For what will be only the second RSV season with available vaccines, the panel unanimously voted to recommend that adults aged 75 years and older and those aged 60 to 74 with a higher risk of severe disease due to underlying medical conditions receive a single lifetime dose.
Previously, RSV vaccination was recommended for all adults aged 60 and older, upon consultation with their healthcare providers. Now, for the 75-and-above age group, a person is automatically recommended to receive an RSV shot without the need for evaluation. But the higher-risk restriction in the 60-to-74 group marks a clear setback for the vaccine developers.
With a recent potential link identified between the shots and the rare neurological disorder Guillain-Barré syndrome (GBS), the committee changed its tune on the lower-risk RSV population.
Earlier this year, health officials flagged a preliminary statistical analysis that discovered 23 of the some 9.5 million older adults who received an RSV vaccine developed GBS. The link is still being studied, including by GSK, which pledged to start a controlled epidemiological study in March.
Share prices sank for each RSV vaccine maker following the vote, with GSK’s dipping 3.57%, Pfizer’s falling 2.04% and Moderna’s dropping 11%, all by market close on Wednesday.
Moderna already faces an uphill battle to catch up with the two established offerings, GSK’s Arexvy and Pfizer’s Abrysvo. Arexvy specifically was the first to score approval last year and has since led its Pfizer rival in sales and market share, with some two-thirds of the market and 182 million pounds sterling ($227 million) in revenue over this year’s first quarter. Pfizer, meanwhile, collected quarterly Abrysvo sales of $145 million.
The ACIP meeting was key to gauging the potential impact of Moderna’s entry, GSK’s Luke Miels said on a call earlier this year. The decision would kick off a “race to lock down contracts” ahead of the next RSV season, which typically begins in the fall.
While Moderna’s vaccine has not yet launched, the longer-term data the company presented at ACIP could suggest a tougher battle against the two rivals. At 18.8 months of follow-up, mRESVIA’s vaccine efficacy rate stood at 50%, according to the mRNA drugmaker. Previously, a phase 3 study touted an 81% efficacy rate against RSV after 3.7 months of post-vaccination follow-up.
Meanwhile, Abrysvo’s efficacy rate was 78% at 16.4 months, and Arexvy’s stood at 68% after 23 months.

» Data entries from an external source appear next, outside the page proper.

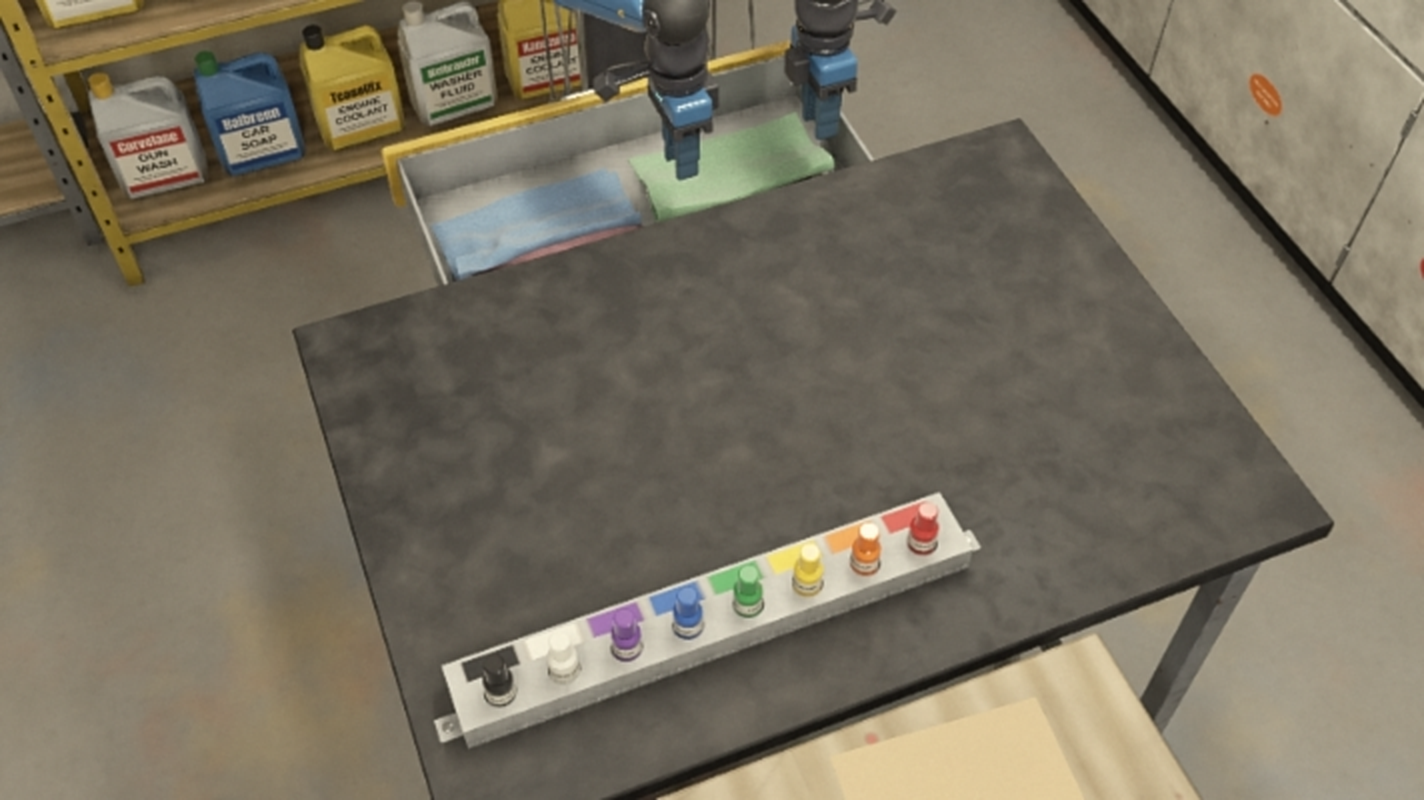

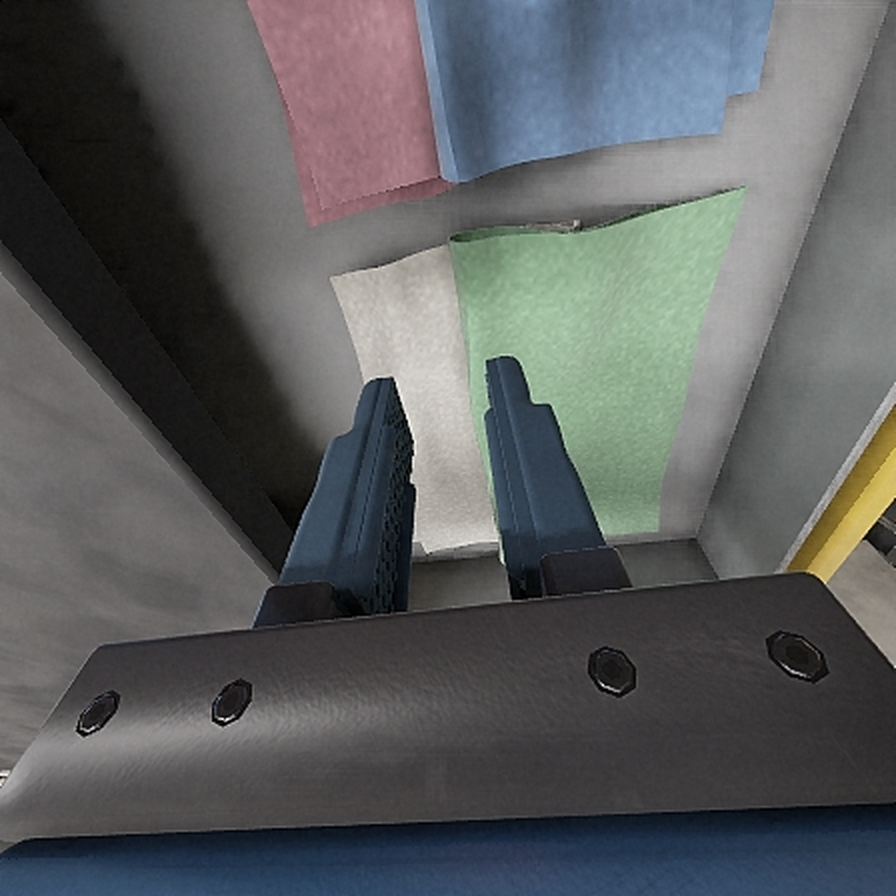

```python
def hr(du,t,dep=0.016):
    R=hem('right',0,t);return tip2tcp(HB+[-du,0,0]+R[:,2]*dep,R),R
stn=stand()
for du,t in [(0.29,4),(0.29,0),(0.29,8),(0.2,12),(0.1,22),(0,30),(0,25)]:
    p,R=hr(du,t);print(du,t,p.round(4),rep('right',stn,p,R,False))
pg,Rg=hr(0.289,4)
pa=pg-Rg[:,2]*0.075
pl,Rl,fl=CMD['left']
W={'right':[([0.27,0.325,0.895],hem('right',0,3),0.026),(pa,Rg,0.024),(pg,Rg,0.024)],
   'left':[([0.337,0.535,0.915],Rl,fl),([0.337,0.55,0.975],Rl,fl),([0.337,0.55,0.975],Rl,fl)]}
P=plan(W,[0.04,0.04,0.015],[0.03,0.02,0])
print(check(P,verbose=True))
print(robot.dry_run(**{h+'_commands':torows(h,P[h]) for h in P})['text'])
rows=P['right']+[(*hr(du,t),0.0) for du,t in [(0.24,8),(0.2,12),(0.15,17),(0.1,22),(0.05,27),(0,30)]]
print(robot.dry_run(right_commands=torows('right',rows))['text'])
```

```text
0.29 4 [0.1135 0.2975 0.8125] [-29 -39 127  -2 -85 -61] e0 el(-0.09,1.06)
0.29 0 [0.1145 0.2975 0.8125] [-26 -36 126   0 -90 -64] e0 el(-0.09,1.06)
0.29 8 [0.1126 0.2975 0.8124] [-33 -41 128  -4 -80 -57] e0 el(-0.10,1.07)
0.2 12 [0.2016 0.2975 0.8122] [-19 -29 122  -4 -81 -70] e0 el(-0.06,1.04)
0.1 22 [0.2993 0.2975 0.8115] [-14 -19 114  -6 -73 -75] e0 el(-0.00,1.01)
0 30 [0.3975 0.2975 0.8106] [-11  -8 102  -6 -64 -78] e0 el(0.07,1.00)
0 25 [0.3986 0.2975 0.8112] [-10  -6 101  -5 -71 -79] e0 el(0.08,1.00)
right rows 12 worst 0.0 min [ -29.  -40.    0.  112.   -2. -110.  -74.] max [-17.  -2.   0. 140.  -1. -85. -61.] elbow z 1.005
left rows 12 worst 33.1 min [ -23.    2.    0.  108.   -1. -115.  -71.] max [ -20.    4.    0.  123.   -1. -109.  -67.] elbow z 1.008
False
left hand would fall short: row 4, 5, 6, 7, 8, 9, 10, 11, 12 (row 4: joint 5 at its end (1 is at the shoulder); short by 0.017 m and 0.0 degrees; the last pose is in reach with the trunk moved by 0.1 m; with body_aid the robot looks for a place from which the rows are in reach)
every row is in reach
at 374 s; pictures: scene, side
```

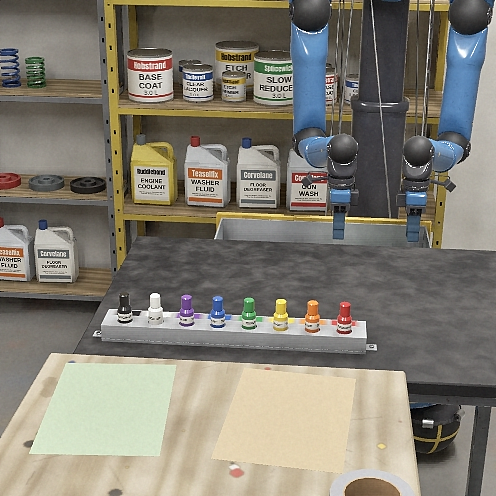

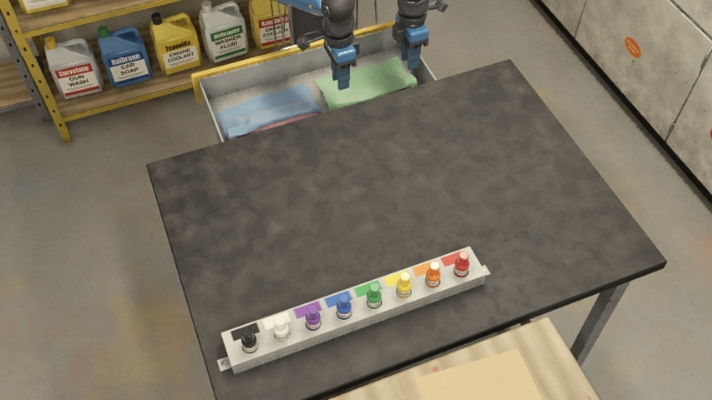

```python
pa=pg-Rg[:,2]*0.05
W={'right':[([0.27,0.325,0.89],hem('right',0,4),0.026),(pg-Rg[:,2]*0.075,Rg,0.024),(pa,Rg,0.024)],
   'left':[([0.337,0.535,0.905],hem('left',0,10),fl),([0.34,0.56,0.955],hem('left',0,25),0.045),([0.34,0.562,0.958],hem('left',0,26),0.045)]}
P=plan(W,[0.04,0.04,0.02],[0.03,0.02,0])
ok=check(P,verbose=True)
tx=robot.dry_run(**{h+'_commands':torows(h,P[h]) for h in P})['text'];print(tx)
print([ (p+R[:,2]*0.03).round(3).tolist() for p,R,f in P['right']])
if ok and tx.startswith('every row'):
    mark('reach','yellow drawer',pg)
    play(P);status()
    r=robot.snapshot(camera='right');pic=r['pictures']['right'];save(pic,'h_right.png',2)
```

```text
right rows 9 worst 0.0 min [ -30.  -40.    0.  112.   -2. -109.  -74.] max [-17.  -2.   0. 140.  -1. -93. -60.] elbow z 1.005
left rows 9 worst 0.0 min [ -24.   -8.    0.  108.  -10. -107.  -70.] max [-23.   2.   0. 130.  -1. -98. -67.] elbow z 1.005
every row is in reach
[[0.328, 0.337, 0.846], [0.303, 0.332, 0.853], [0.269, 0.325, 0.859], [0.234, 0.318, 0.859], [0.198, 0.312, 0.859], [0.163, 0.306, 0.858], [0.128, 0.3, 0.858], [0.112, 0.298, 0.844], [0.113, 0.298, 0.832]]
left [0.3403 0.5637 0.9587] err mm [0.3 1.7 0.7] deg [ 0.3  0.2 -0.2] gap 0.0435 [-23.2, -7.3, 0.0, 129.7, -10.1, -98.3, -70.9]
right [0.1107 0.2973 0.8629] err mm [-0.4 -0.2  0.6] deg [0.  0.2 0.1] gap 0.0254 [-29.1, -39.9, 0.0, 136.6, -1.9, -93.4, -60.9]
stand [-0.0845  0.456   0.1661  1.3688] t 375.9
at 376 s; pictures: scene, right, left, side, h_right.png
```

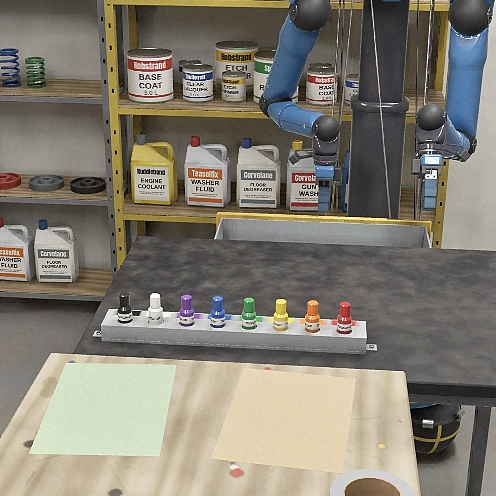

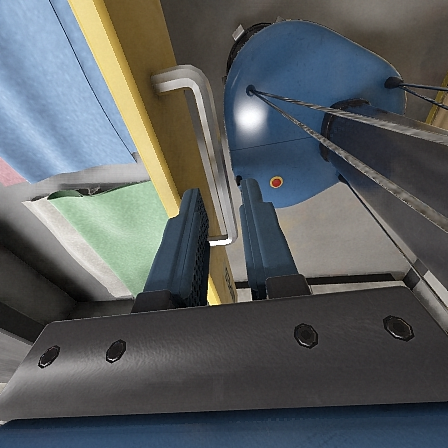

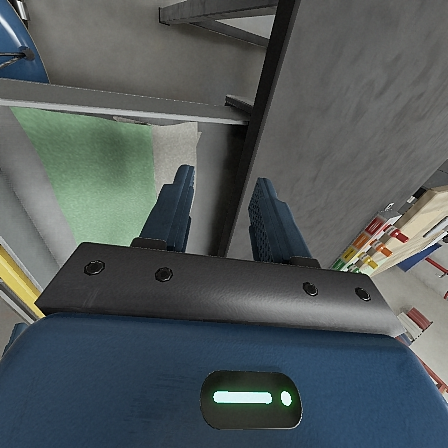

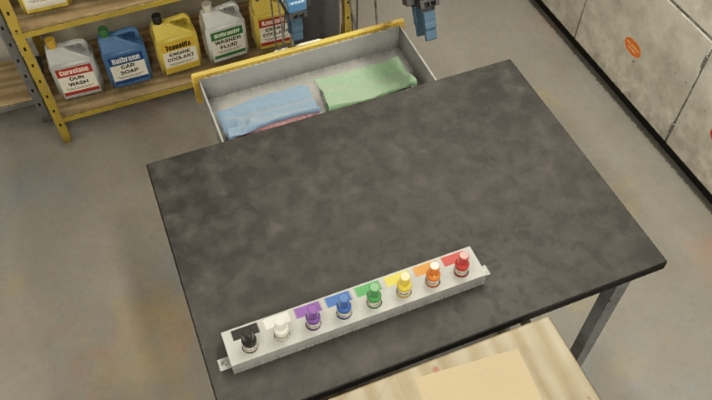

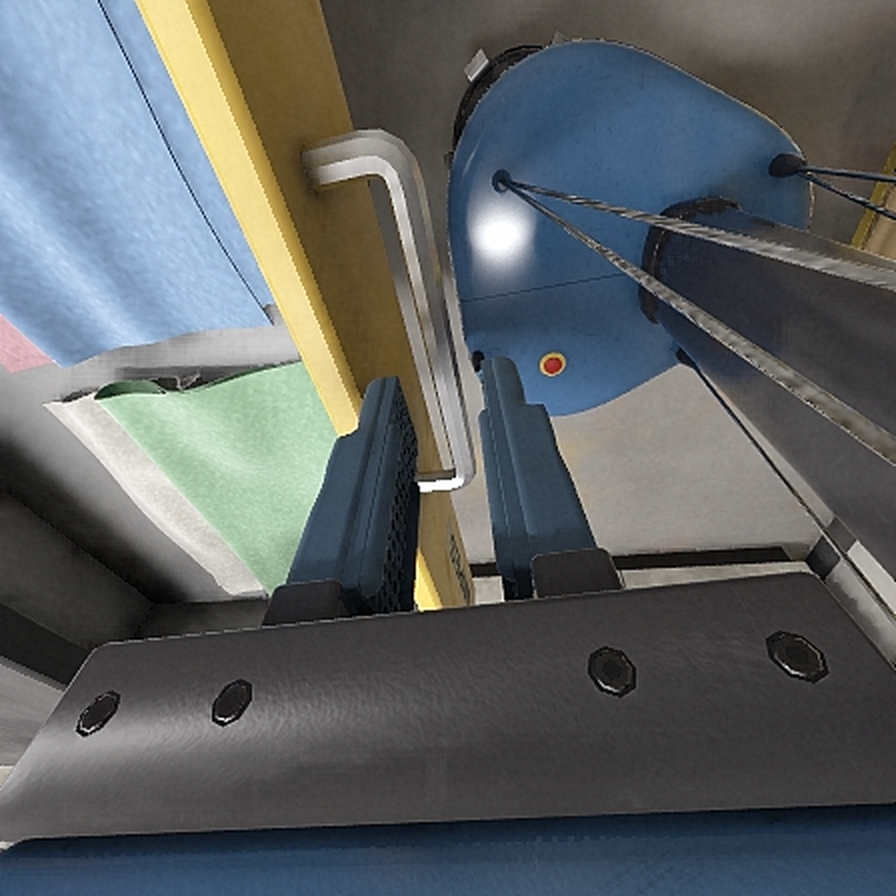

Arexvy’s latest data, which demonstrate what “appears” to be “the most impressive” vaccine efficacy of the group, should help it keep up its majority market share, analysts at Evercore ISI wrote in a note to clients.
However, the GSK preference isn’t unanimous globally. Earlier this week, the U.K. government chose Pfizer to supply 5 million doses of its Abrysvo over the next two years. That vaccine is also approved as a maternal vaccination to protect newborns.